Ordered that the judgment is reversed, on the law and the facts, and a new trial is ordered.
The charges in this case arose out of an alleged sale of heroin in which the defendant acted as an intermediary between the seller, known only as "Les”, and the buyers, an undercover police officer and his confidential informant. In order to avoid exposure of the true identities of the officer and the informant, no arrest was made at the time of the alleged transaction, which lasted no more than five minutes. However, when the police returned to the scene several hours later, the suspects could not be located. Some 27 days later, the informant spotted the defendant in the vicinity of the location in which the sale had taken place. The police were notified and the defendant was arrested (see, People v Rubio, supra). After the undercover officer was notified that a suspect had been arrested, he came to the precinct and viewed the defendant through a one-way mirror as the defendant stood either alone or with a police sergeant. The undercover officer identified the defendant as one of the participants in the drug sale. At trial, this officer was permitted to identify the defendant as one of the participants in the sale and he further testified that he had identified the defendant through a one-way mirror at the precinct 27 days after the drug sale.

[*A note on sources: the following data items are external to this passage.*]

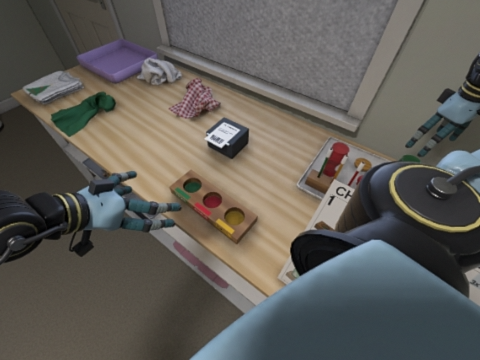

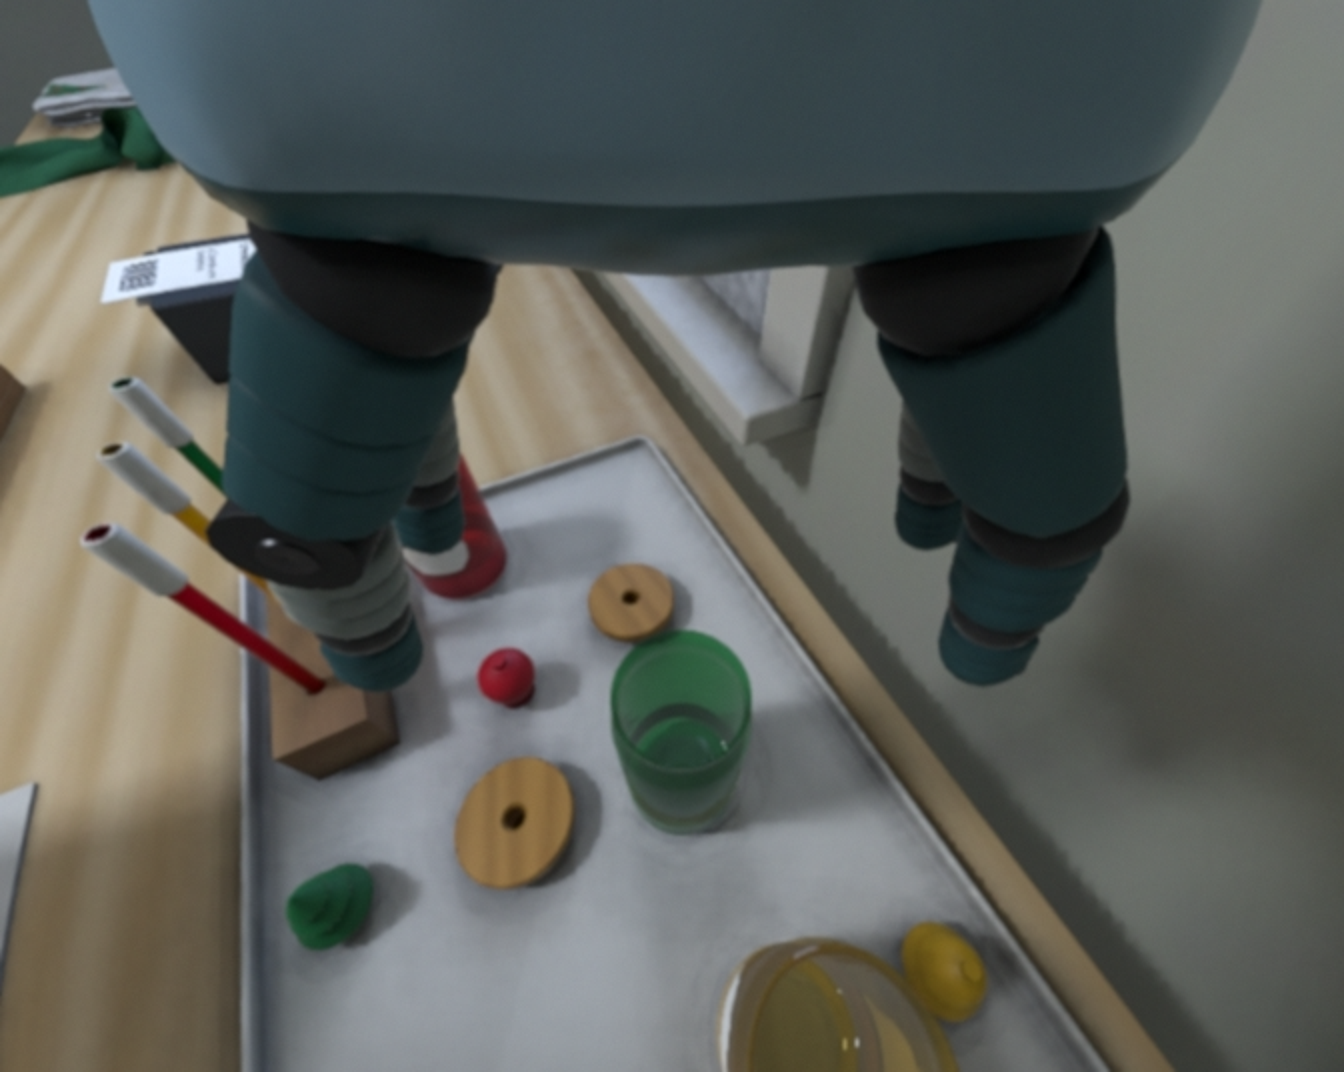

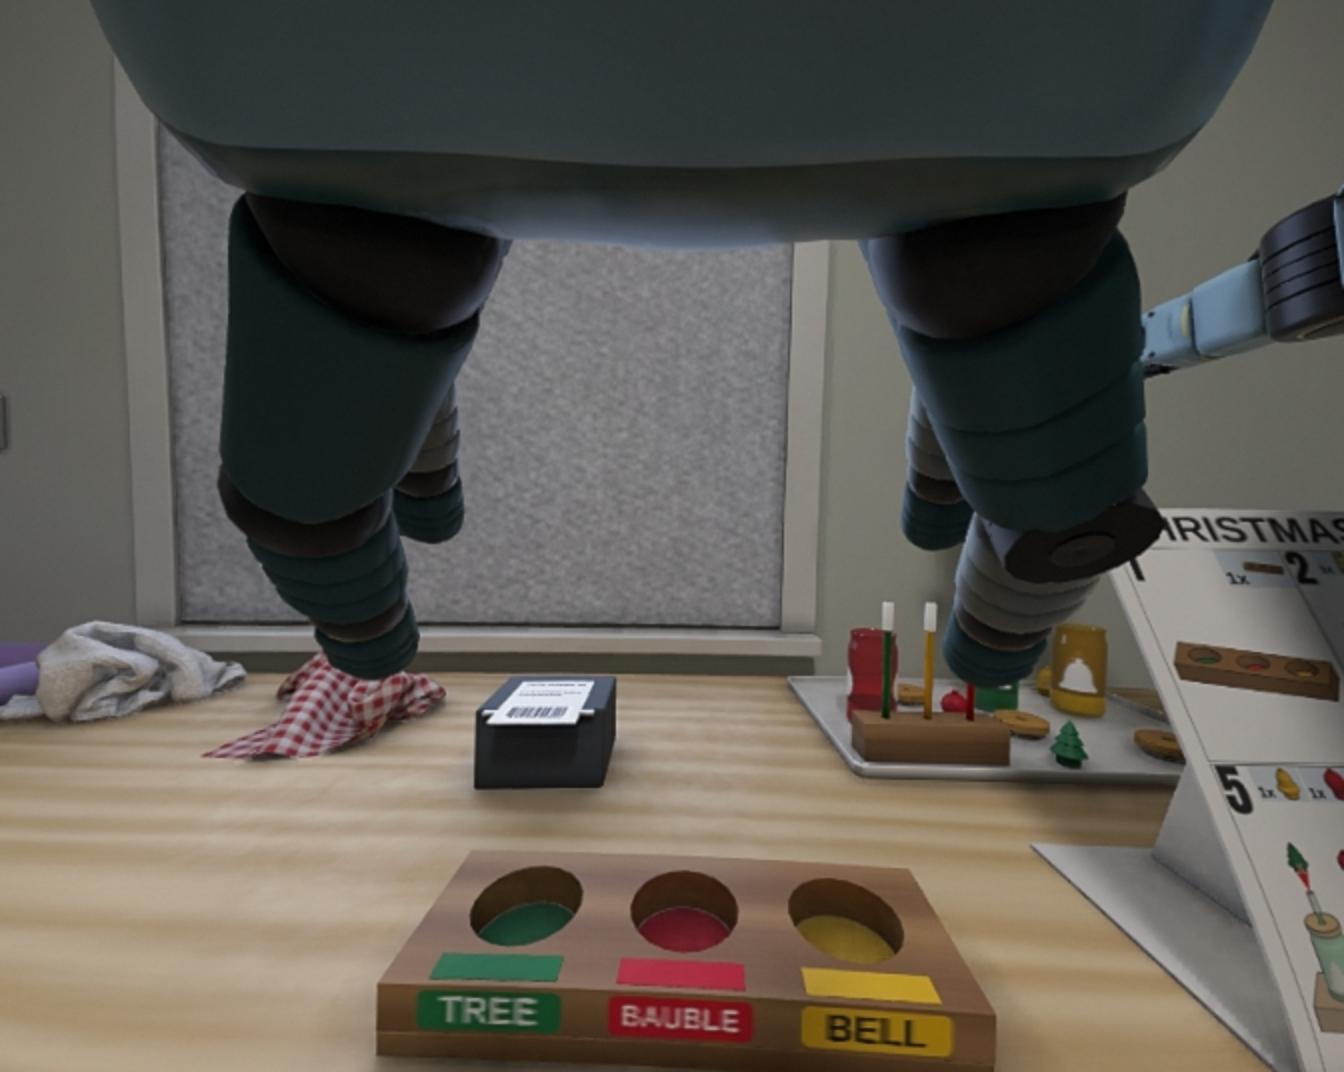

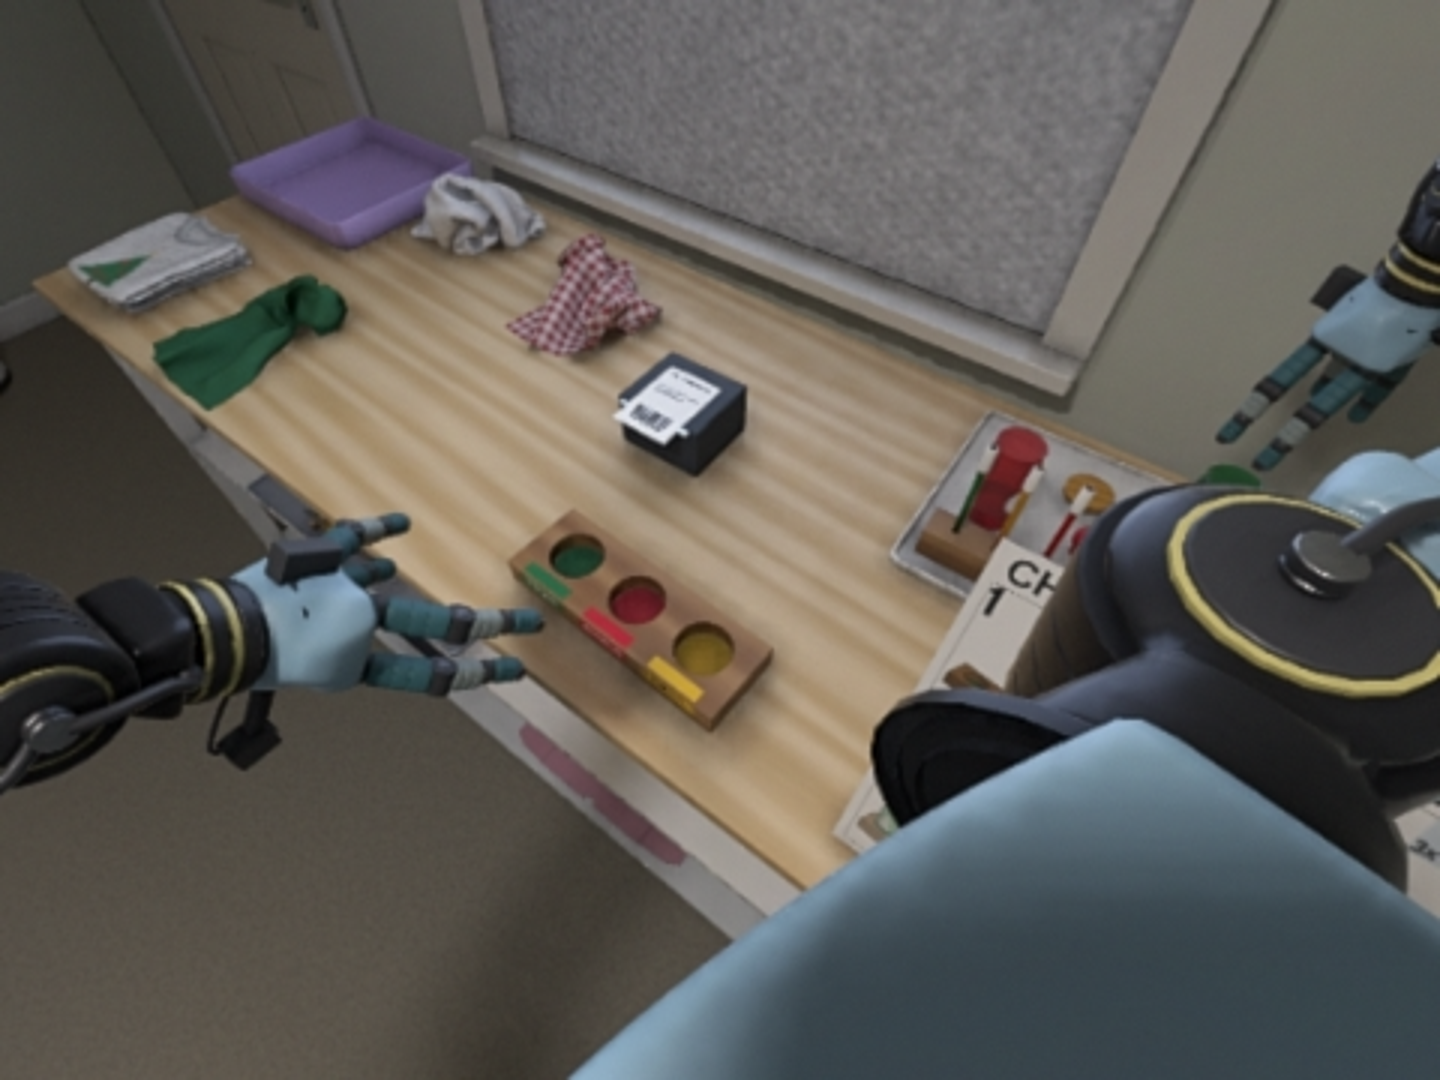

We find no merit to the People’s argument that the Wade hearing court correctly found that the undercover officer’s viewing of the defendant was a confirmatory identification to insure that the proper person was arrested. The undercover officer was identifying the defendant for the first time as a participant in a drug sale. The present facts therefore are *476clearly distinguishable from those in People v Morales (37 NY2d 262) where the undercover officer had returned to the street after the drug buy and identified the defendant, and was viewing the defendant for the third time when he confirmed that the backup team had picked up the man he had identified. In Morales, as distinguished from the instant case, at the time the undercover officer viewed the confirmatory showup, “identification was behind him” (People v Morales, supra, at 272). The present identification was analogous to an identification by a civilian witness who views a lineup or showup after a crime.
Moreover, we find that the instant showup was so unnecessarily suggestive and conducive to irreparable mistaken identification as to deny the defendant due process of law. The showup took place 27 days after the drug sale, and the defendant was either alone or with a sergeant in the room. There was no need to utilize the showup procedure since the defendant had already been identified by the informant and arrested (see, People v Osgood, 89 AD2d 76; People v Mercado, 63 AD2d 720; People v Baez, 103 AD2d 746). Nor was there was any exigent reason for holding this showup (see, People v Ford, 100 AD2d 941; People v Osgood, supra).

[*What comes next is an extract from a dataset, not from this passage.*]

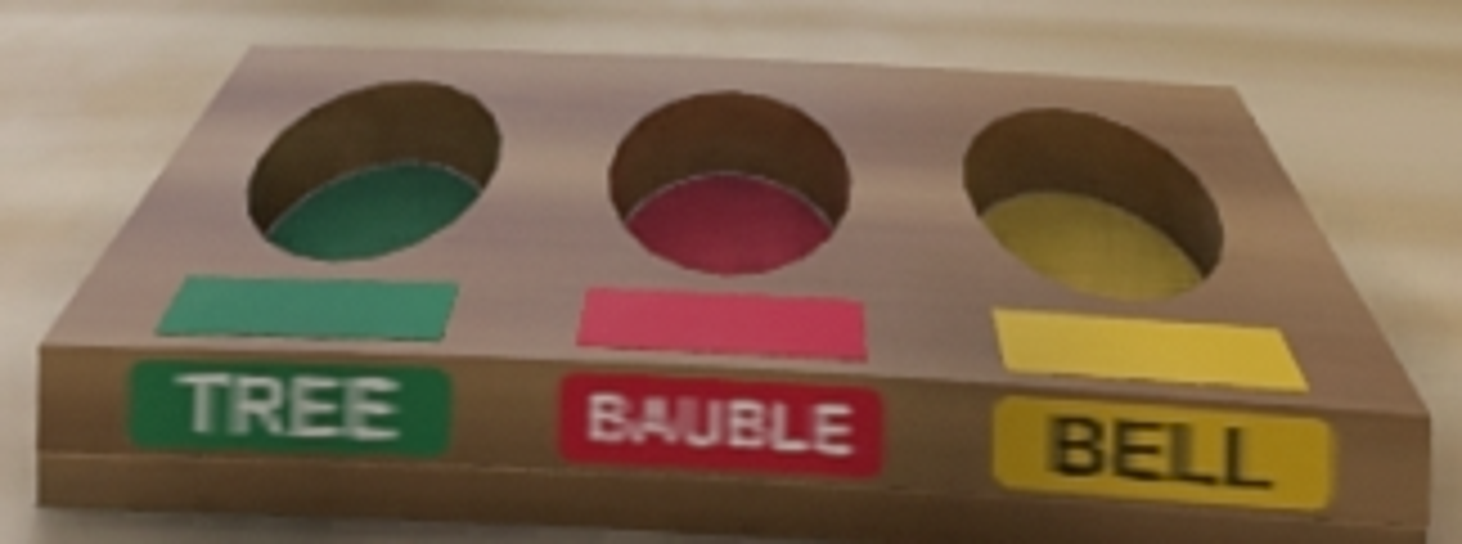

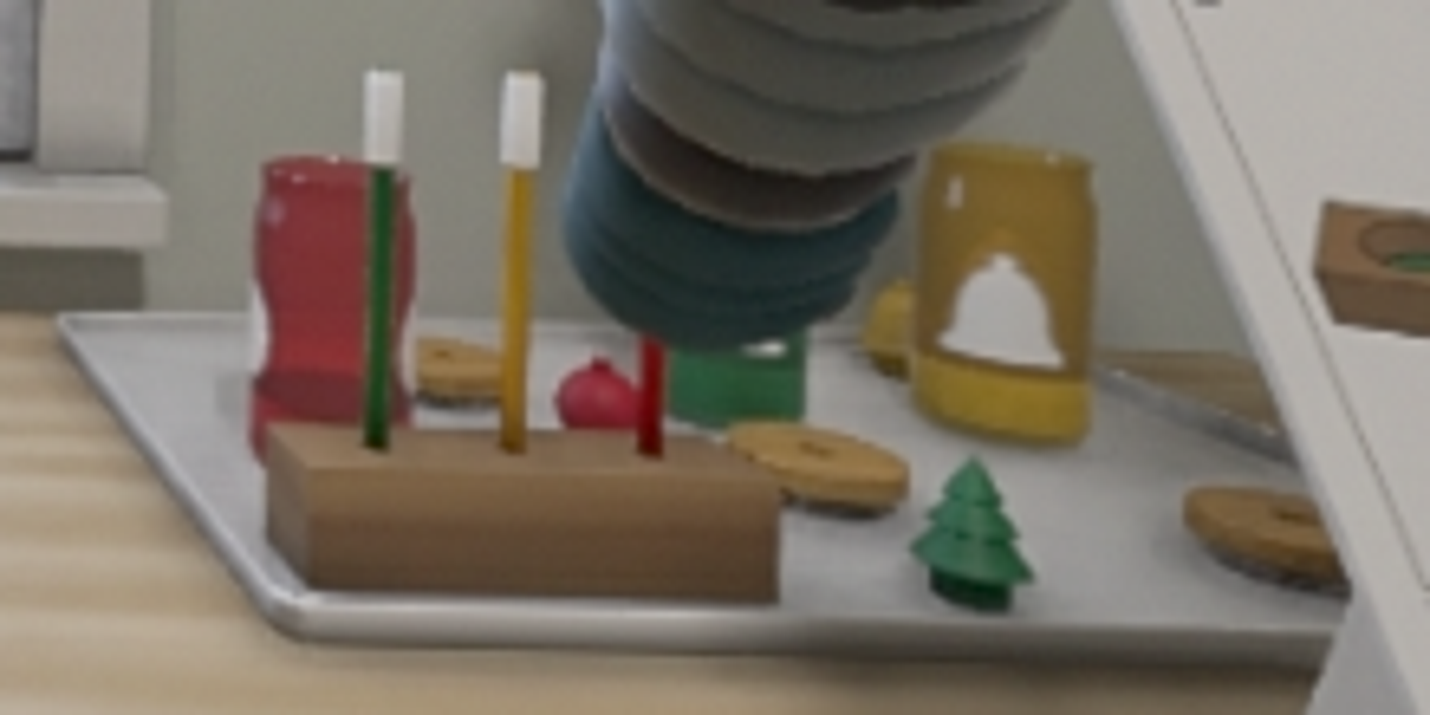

Although the undercover officer’s in-court identification was properly admitted at trial since there was an independent basis for it, it was error for the trial court to allow the undercover officer to testify at trial to his identification of the defendant at the suggestive showup (see, People v Adams, 53 NY2d 241). In our view, this error cannot be considered harmless since the proof of the defendant’s guilt was not overwhelming (see, People v Crimmins, 36 NY2d 230, 241). The undercover officer testified that he had participated in so many undercover buys that he could not recall any particular one without referring to his notes, and that he would not be able to testify without looking at his notes. The notes reveal only a very general description of the perpetrator. At trial the undercover officer testified that he was told before viewing the defendant in the showup that the police had someone who fit the description of the person he had bought drugs from on the date in question, i.e., the defendant. Indeed, the jury was concerned about the circumstances surrounding the undercover officer’s subsequent identification of the defendant as they asked during their deliberations whether the undercover officer had viewed the defendant in a lineup.
The only other evidence connecting the defendant to the instant crime is the testimony of a paid informant. While the *477informant did identify the defendant as a participant in this transaction, he was confused as to the date of the transaction as well as his subsequent identification of the defendant. Furthermore, the informant was a former heroin addict who was using methadone daily at the time of trial. His description of the perpetrator varied from that given by the undercover officer. Under these circumstances, we conclude that the proof of the defendant’s guilt was not overwhelming, and that the error in permitting the undercover officer to testify to his identification made pursuant to an unduly suggestive showup cannot be viewed as harmless. Bracken, J. P., Lawrence, Rubin and Eiber, JJ., concur.